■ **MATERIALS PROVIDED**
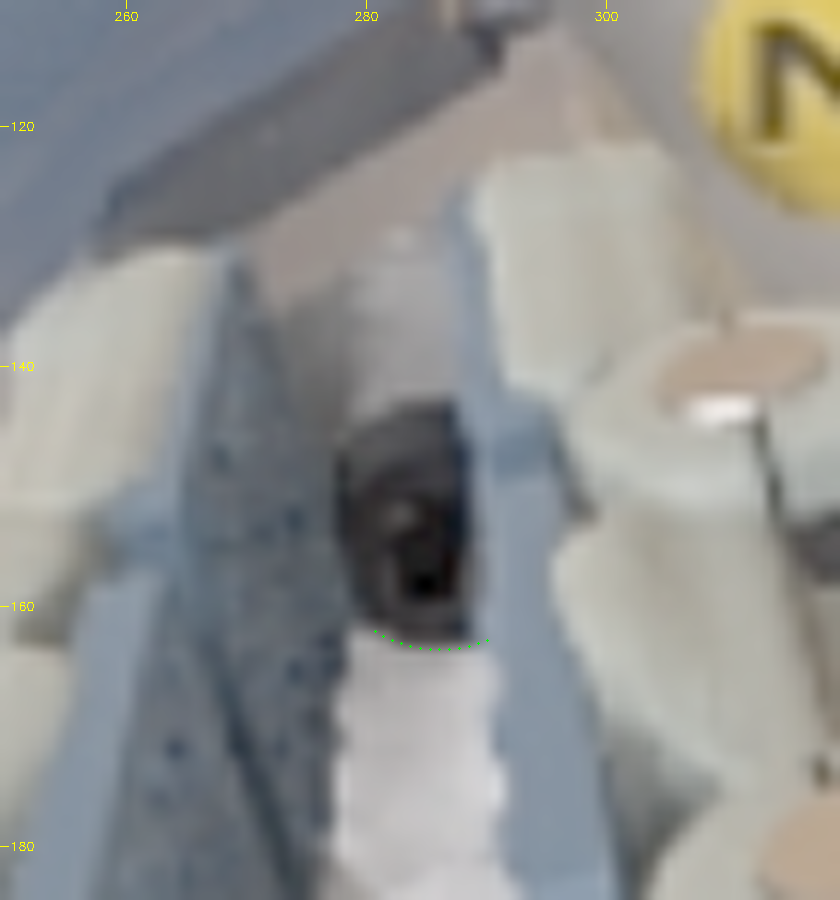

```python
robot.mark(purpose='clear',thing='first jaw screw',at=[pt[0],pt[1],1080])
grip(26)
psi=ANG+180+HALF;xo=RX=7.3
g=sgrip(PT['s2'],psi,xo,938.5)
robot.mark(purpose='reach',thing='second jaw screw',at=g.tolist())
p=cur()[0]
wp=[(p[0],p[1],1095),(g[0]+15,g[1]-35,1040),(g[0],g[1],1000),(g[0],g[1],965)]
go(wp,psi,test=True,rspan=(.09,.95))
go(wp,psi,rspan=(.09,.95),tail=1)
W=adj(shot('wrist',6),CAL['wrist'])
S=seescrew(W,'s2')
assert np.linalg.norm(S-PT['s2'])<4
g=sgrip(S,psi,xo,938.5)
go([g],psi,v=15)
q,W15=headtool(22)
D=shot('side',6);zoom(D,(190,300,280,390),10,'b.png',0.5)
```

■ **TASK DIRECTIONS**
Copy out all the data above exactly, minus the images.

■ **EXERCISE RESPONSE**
```python
robot.mark(purpose='clear',thing='first jaw screw',at=[pt[0],pt[1],1080])
grip(26)
psi=ANG+180+HALF;xo=RX=7.3
g=sgrip(PT['s2'],psi,xo,938.5)
robot.mark(purpose='reach',thing='second jaw screw',at=g.tolist())
p=cur()[0]
wp=[(p[0],p[1],1095),(g[0]+15,g[1]-35,1040),(g[0],g[1],1000),(g[0],g[1],965)]
go(wp,psi,test=True,rspan=(.09,.95))
go(wp,psi,rspan=(.09,.95),tail=1)
W=adj(shot('wrist',6),CAL['wrist'])
S=seescrew(W,'s2')
assert np.linalg.norm(S-PT['s2'])<4
g=sgrip(S,psi,xo,938.5)
go([g],psi,v=15)
q,W15=headtool(22)
D=shot('side',6);zoom(D,(190,300,280,390),10,'b.png',0.5)
```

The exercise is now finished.